Yeah, we had a discussion in chat touching on this the other week. In my head, we all got into wrestling watching Hulk Hogan and Ultimate Warrior. I can comprehend people who started watching in 1998-99 as well, but everything in between and after, I can't get my head around as far as people becoming fans during the time. Channel 4 definitely did get new viewers, a nerdy lad in our school (he had glasses and a 9PM bedtime and his mum was an RE teacher and everything) started watching Heat. He borrowed and lost my WWF The Music Volume 4 CD as well, no explanation other than he lost it. He bought me a new copy of it, so it's not like he just nicked it for himself. I reckon his mother caught him listening to Undertaker's music on it and snapped it in half.

 

Mind you, that 94-95 period was like a boom period for me. I was such an innocent at the time, I didnt even realise WWF was only selling out in towns who were desperate for live entertainment. I used to believe what ever they told me. If WCW was on I'd be like "well, this is where the big boys play. You cant argue that" and then when WWF was on I'd be thinking "this is the New Generation.

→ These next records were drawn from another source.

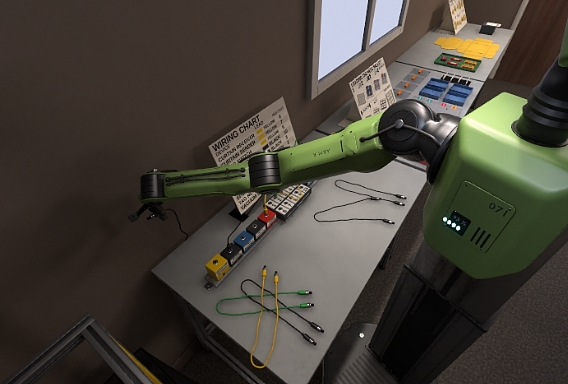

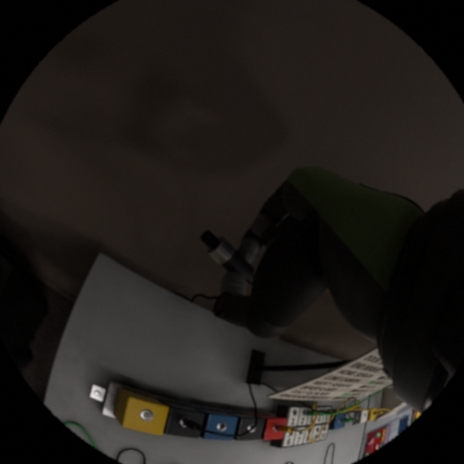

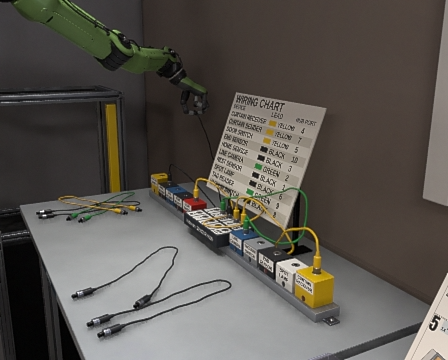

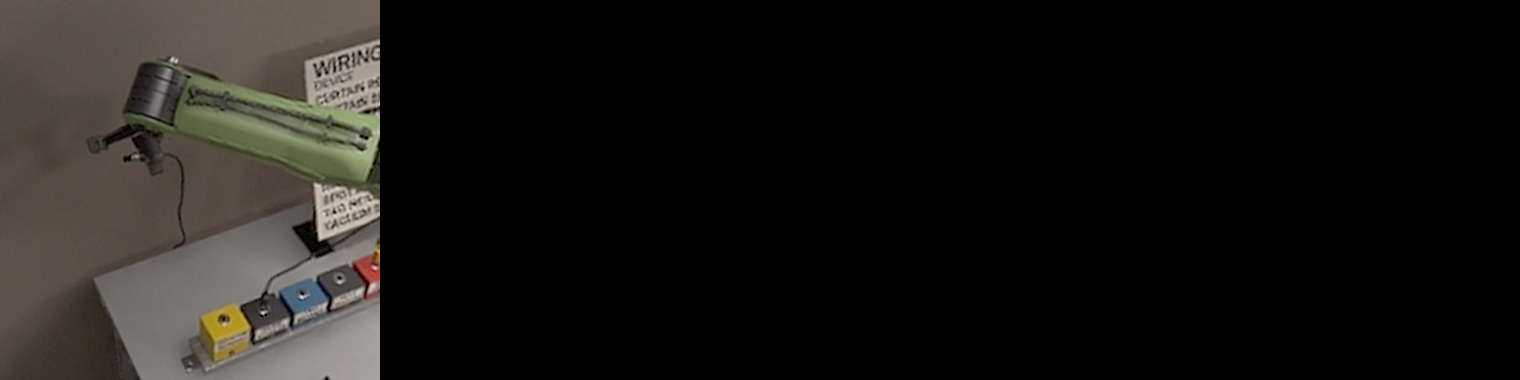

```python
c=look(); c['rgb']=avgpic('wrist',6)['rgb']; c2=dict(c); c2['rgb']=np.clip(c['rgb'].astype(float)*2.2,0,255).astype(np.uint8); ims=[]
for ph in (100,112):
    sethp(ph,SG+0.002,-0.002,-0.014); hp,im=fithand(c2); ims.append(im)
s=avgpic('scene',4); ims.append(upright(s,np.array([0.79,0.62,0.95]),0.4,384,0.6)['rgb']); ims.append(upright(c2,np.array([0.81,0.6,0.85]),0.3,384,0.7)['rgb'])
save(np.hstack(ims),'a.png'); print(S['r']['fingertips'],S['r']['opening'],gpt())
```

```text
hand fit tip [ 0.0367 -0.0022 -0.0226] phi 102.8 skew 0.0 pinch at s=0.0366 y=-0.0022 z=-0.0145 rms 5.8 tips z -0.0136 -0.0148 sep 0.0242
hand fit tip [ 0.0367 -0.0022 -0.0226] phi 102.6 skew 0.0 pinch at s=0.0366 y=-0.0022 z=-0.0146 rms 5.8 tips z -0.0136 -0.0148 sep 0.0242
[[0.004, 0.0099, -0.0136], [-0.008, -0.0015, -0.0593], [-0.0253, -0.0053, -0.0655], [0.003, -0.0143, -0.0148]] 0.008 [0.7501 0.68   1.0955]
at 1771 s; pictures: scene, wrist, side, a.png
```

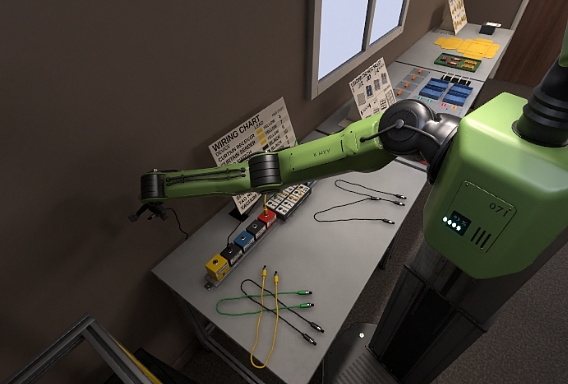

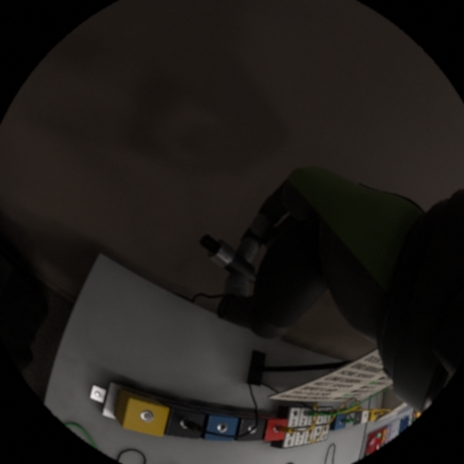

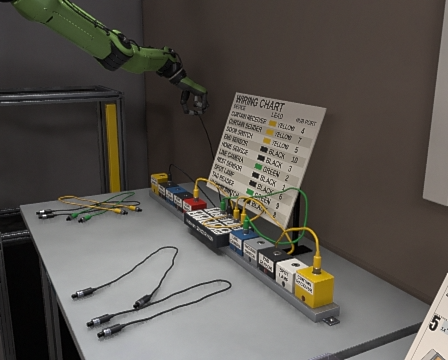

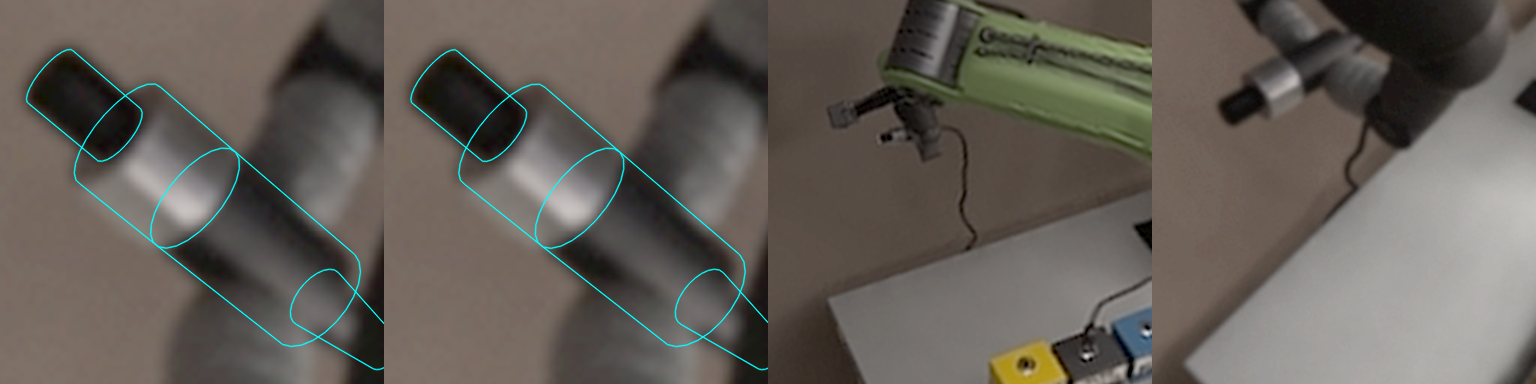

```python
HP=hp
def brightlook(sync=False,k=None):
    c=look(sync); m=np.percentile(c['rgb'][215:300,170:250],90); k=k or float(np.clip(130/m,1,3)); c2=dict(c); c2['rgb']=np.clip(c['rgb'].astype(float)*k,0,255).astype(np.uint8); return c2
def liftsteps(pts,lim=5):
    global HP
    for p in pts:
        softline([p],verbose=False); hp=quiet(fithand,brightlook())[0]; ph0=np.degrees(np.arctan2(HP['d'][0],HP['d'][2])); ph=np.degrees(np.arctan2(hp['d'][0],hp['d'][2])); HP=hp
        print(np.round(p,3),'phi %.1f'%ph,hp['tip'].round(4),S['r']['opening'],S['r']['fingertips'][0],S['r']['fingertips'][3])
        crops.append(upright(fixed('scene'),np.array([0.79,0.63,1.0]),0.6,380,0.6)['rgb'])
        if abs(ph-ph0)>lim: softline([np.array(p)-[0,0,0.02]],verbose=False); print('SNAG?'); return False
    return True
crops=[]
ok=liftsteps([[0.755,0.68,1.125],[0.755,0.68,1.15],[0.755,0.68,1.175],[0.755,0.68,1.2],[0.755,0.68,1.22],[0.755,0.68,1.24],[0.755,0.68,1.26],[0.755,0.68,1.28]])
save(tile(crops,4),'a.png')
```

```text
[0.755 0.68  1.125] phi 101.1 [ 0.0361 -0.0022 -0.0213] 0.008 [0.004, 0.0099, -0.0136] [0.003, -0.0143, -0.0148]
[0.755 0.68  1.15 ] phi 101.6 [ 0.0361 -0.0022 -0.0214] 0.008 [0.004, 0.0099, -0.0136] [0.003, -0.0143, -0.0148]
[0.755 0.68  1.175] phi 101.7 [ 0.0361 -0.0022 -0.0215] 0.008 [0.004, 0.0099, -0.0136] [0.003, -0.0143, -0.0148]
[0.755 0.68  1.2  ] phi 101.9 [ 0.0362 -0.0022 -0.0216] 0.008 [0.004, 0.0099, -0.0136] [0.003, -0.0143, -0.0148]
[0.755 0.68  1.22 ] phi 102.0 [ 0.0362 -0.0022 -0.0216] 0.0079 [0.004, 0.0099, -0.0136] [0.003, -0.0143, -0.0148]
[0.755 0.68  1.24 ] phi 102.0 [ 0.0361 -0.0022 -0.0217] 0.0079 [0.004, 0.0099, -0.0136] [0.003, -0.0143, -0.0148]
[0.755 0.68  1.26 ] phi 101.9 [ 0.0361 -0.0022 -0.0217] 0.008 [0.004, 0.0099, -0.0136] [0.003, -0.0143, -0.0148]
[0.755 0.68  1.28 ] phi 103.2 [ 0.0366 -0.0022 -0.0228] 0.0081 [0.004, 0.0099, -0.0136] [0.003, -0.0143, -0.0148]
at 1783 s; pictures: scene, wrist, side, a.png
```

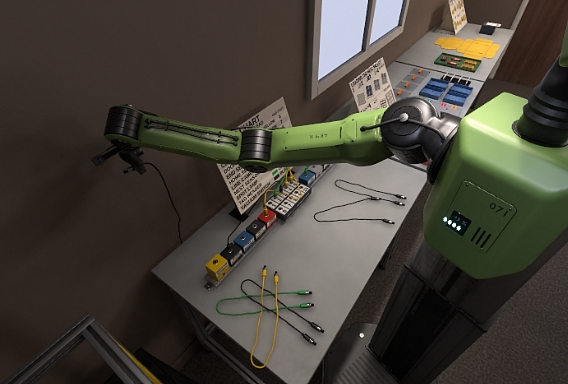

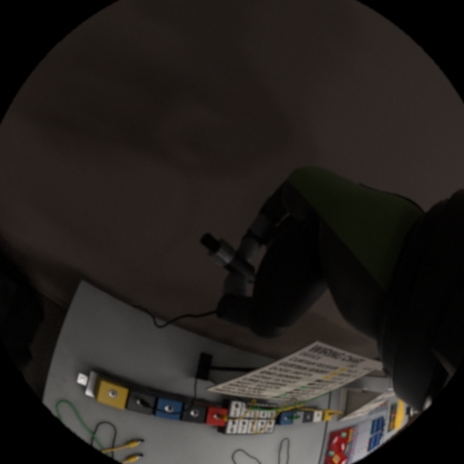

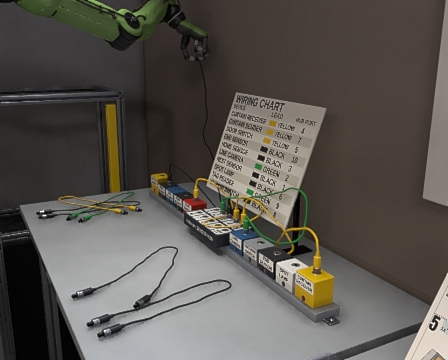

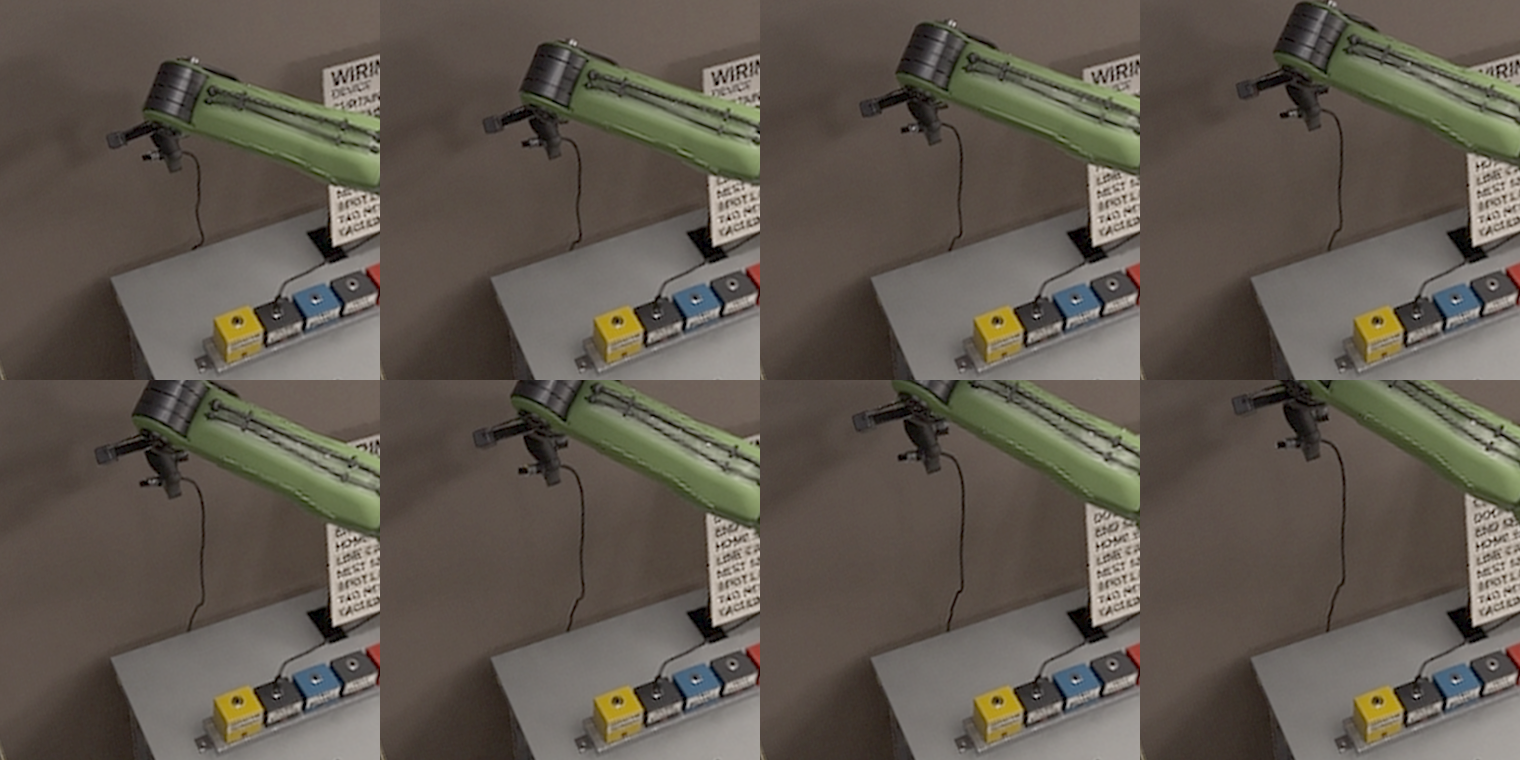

What a manuvour that time!" What ever these promotions fed me, I'd eat, so I might have devalued my own point in the first paragraph there.

I remember hoping that the fake Legion of Doom would turn in the local paper so I could write into Gorilla Monsoon and grass them up, like he'd asked in the UK insert in the WWF magazine.

 

Survivor Series 98 got a lot of my mates into it. No exaggeration, there was a load of wrestling fans who cropped up, all would say Survivor Series was the night they got into it. It was the perfect PPV as well. It had everything that made the WWF great at the time.

Survivor Series '98 was the start of my own attitude era. It was definitely what got me back into watching wrestling big-time when I borrowed the tape off a lad at school. For ages I'd only been watching the highlights shows and not even very often. I borrowed WrestleMania 14 on tape when that was on and never even made it to the end. I point-blank refused to accept my mate telling me that X-Pac had different music to DX, which shows how little I'd seen of him. I even didn't bother buying the WWF Magazine with Val Venis on the front, first issue I'd missed since the first one I got in August '91 (with Bulldog on the front, and an advert for SummerSlam on the back). But from Survivor Series on, I was as big a fan as I'd ever been. I ordered my first Euroshop item (the blue bull Rock t-shirt) by that Christmas.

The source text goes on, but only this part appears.